• Mr. W

On The Eve of Eves

The Western secular New Year is about to begin anew, and the world is abuzz. 2020 was a real humdinger of a year, in so many ways. Elections, pandemics, riots, economic contractions ... it had a little something for everyone.

It should be little surprise that as a part of the COVID stay-at-home protocol I have remained at home a great deal, which has had the unintended benefit of allowing me to watch just about every film I've ever wanted. Put some rainy weather on the scene, and I have become a virtual one man moviehouse.

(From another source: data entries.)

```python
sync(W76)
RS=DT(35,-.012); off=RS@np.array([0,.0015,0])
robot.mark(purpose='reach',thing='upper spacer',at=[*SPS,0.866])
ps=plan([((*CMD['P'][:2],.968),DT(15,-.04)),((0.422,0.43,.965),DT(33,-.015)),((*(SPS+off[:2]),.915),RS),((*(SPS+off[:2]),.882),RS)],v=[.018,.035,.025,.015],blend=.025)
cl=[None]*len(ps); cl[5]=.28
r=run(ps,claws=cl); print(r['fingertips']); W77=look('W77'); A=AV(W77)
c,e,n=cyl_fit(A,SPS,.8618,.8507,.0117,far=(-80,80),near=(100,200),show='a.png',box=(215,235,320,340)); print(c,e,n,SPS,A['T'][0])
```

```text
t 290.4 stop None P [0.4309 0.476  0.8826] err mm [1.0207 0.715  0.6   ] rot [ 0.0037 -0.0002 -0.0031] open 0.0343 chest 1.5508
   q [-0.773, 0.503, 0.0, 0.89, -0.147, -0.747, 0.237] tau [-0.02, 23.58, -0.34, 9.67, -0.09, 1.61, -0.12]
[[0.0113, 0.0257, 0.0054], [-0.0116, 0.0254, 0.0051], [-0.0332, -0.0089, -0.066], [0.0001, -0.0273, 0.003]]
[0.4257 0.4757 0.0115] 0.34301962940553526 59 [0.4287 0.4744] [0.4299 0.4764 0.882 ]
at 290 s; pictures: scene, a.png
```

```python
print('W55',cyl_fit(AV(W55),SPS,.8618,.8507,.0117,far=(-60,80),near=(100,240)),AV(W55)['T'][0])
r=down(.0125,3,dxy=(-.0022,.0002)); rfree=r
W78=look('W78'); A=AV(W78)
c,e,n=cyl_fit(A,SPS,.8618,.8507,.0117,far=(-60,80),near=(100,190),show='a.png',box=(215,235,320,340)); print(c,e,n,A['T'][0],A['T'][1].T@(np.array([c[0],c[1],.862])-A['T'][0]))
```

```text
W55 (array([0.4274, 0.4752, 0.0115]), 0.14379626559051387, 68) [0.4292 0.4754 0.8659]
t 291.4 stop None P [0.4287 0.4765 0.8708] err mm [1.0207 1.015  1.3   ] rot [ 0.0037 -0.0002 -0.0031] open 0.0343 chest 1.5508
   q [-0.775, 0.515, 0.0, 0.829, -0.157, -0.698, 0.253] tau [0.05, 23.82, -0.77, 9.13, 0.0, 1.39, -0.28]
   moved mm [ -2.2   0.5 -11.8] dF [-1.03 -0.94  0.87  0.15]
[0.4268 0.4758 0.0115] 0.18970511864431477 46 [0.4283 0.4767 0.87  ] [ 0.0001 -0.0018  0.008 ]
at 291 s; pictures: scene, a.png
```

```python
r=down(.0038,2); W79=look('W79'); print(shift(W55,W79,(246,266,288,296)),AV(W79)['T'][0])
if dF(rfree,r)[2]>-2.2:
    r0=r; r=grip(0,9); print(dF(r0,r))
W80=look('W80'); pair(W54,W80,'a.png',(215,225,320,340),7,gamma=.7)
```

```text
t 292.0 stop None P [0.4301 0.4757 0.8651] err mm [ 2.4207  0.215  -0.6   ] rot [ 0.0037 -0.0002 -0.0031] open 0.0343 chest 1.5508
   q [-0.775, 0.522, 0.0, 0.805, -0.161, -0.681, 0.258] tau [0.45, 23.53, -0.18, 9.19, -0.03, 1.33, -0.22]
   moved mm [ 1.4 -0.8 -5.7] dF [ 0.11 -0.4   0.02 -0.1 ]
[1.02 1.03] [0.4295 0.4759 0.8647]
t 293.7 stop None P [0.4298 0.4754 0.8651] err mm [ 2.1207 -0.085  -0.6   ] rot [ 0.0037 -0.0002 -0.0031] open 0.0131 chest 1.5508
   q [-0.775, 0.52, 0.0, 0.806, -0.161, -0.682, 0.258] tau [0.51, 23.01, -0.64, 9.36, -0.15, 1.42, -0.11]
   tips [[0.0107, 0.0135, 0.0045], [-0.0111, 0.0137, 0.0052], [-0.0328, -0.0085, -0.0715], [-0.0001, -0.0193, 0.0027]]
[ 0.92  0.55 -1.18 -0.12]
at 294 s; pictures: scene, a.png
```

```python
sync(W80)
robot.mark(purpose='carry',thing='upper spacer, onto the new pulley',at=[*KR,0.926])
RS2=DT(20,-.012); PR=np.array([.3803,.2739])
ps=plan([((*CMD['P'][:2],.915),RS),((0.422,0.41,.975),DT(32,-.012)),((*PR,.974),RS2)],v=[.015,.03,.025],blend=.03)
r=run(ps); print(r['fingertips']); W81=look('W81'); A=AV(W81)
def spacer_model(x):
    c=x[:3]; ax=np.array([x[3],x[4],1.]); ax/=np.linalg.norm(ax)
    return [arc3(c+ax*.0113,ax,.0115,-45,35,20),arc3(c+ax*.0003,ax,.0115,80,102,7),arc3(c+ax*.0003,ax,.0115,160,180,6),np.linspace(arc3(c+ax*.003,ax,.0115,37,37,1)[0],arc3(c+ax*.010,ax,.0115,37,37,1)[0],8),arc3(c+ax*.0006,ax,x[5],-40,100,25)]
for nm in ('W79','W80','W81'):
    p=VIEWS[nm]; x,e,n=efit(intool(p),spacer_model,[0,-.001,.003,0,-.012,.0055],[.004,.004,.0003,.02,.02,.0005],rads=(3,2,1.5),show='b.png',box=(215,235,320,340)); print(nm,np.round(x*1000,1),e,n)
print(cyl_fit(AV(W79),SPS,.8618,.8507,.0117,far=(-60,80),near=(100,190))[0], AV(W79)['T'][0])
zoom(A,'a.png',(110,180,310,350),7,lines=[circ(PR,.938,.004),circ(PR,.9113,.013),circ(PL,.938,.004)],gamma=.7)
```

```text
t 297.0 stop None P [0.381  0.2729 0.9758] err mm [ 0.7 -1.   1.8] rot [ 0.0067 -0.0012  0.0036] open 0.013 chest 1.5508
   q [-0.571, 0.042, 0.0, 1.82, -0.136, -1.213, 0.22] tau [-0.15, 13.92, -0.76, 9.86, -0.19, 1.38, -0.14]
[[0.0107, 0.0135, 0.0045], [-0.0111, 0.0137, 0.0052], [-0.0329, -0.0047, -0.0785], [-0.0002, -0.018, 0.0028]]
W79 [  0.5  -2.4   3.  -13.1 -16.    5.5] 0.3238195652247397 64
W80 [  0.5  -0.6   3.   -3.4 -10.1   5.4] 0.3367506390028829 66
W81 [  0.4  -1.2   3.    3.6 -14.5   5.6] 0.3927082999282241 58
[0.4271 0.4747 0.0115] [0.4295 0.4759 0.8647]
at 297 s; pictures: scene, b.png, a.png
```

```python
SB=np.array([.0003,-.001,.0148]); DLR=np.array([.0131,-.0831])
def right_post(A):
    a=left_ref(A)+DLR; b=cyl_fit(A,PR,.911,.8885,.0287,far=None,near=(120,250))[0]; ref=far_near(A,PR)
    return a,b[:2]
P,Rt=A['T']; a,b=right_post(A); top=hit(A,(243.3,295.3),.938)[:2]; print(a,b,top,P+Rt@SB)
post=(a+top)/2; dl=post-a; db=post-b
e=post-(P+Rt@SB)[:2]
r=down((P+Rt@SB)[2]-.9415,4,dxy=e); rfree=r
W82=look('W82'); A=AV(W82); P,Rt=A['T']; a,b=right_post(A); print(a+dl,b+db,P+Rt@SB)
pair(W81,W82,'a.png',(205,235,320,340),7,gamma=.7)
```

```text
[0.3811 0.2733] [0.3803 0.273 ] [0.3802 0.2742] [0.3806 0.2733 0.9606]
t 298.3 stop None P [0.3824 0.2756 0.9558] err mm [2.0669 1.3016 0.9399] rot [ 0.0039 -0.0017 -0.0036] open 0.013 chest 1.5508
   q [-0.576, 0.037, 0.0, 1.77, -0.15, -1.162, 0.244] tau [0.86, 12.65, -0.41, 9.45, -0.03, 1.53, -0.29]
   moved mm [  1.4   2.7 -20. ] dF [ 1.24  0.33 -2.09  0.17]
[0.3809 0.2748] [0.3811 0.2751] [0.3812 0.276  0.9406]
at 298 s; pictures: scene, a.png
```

The exploration of new films, and the refamiliarization with some classics, has given me a new appreciation for actors, directors, and even whole genres. I've really indulged my inner cinephile, in other words.

Sometimes in seeking a film to put on, I try to find inspiration from the local environment. For instance, if I have seen something about an actor recently, maybe read an article somewhere, I'll pop a film on in with that face. Of course, being that I live in California I can always draw infinite inspiration from the fact that so many films are shot in the state, and there's always something "local" that appears on film. That's a great example of a cinematic through-line, and I love them. A recent cinematic through-line that I thought of was the shotgun blast that kills the guy in Boogie Nights, and the shotgun blast that kills the sheriff in Misery. Yeah, that's a weird pull, but give me enough movies and enough time and I'll connect these dots. In both cases the big gun provides a shocking death that the camera gets a full-on view of. It's an interesting cinematography choice, and it also serves a great narrative purpose.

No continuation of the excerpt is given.